EM – Sendo um dos pioneiros do blues no Brasil. Como vê a cena hoje?
Lancaster – Acho que em 1999 e 2000 foi a melhor época para o blues. Lembro de olhar na minha agenda e ter treze shows em um mês. Não era com banda de soul, funk, nada. Era carreira solo, show de blues. De lá pra cá teve altos e baixos. Não acho que está tão bom. Em São Paulo não tem tantos locais pra tocar. Que pagam um cachê razoável.
EM – Festival não conta?
Lancaster – Tem um número maior de festivais, mas alguns acabam. Fazem um ano, dois e no terceiro acaba. Grande parte dos festivais acabam por que as pessoas que fazem são amantes do blues, não são profissionais. Tem de ser um pouco mais frio na hora de pensar. Se uma banda foi um sucesso ano passado, porque não repetir esse ano? Ah, só daqui a cinco anos. Lá fora os festivais repetem os nomes. Deu certo? Traz gente? Por que não repetir. É um negócio, gente. Outra coisa são as pessoas amantes do blues que levam os festivais nas costas mesmo.
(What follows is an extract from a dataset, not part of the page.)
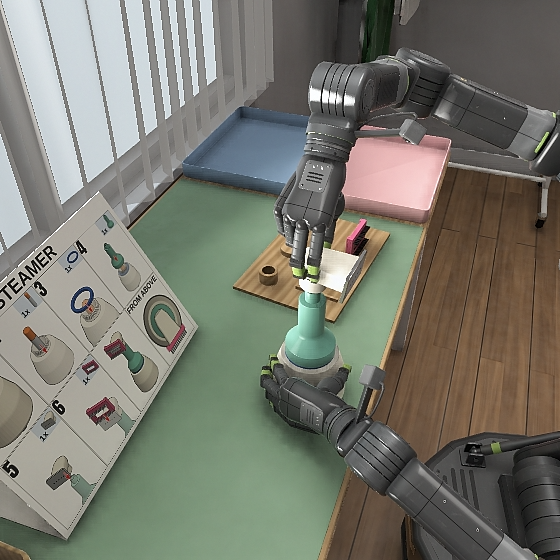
EM - Na primeira vez que te pedi uma entrevista você me perguntou se eu era um daqueles xiitas do blues. Fiquei intrigado, o que significa isso? Tem alguma coisa a ver com o teu trabalho eletrônico ou com o disco Bluesamba?
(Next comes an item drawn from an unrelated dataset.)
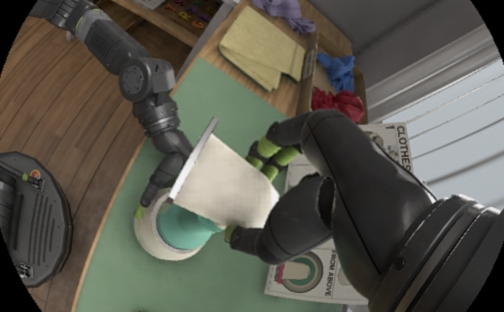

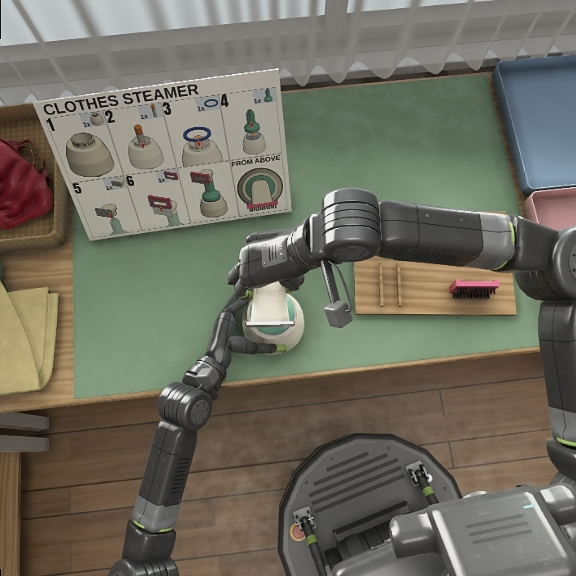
Lancaster – Sabe o que acontece? As pessoas tentam te colocar em uma caixa e definir você. Quando toco blues faço do jeito tradicional, mais do que muita gente. Então as pessoas não conseguem entender como um cara que toca da maneira tradicional pode produzir um disco de música eletrônica. Eu gosto de tudo, em casa ouço música erudita mais do que todas as outras. Mas quando toco o blues tenho o sentimento muito forte. As coisas são de verdade. Mas não acho que tenha de escolher uma coisa e ficar só nela. Me recuso a fazer isso. Tenho inspirações. Componho músicas românticas para cantoras. Soul, baladas.
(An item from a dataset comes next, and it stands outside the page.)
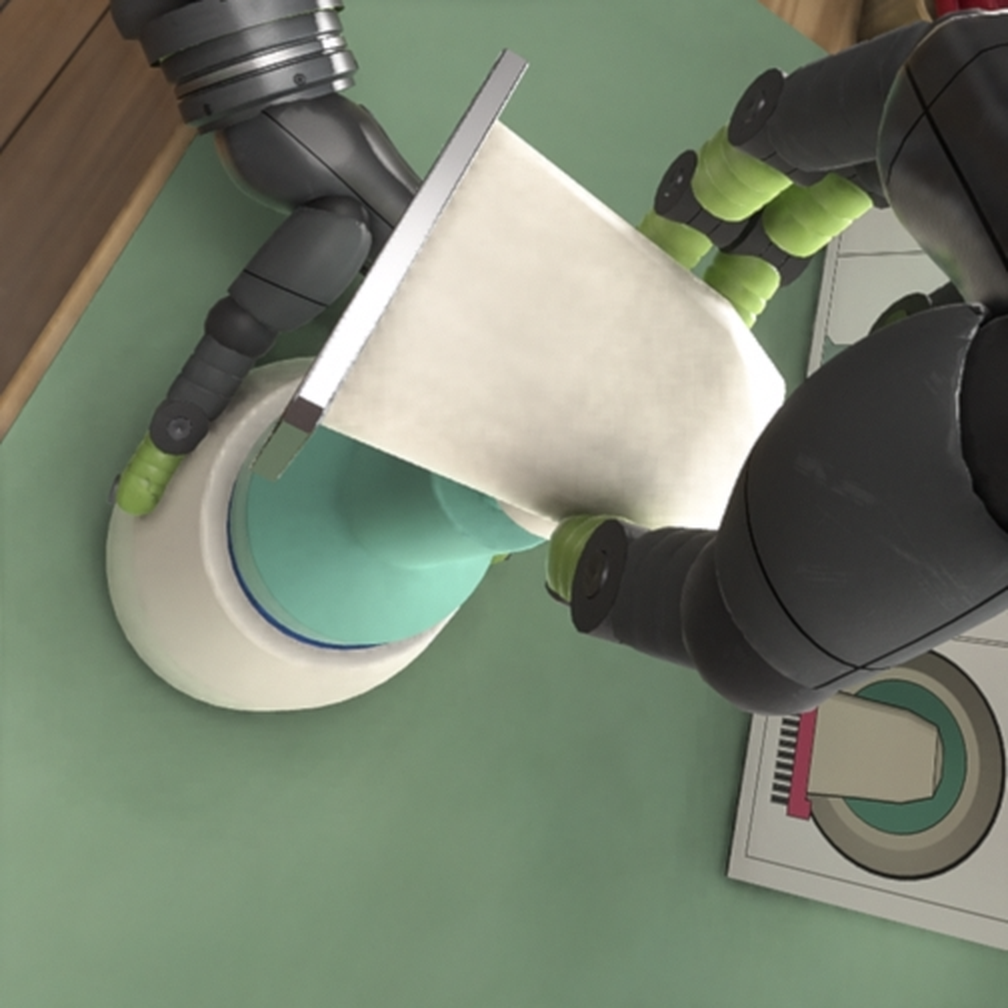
EM – Mas houve alguma cobrança?
Lancaster – E não foram poucas vezes. Falaram em programa de rádio, me criticando. Não toco pra músico. Eu quero tocar do coração. O maior trunfo que tenho na vida é me apaixonar pelas coisas. Quando vi o Viana cantando Beatles a voz dele me inspirou. Veja, nossos ídolos fizeram isso. Nos anos 70, com o aparecimento do soul, do funk, a carreira do BB King foi completamente pra esse lado. O Freddie King se envolveu com o pessoal do rock. Acho que a partir do momento que você fica copiando as coisas não está sendo fiel àqueles caras que são os teus ídolos. Eles mesmos não copiavam ninguém, estavam sempre fazendo coisas novas.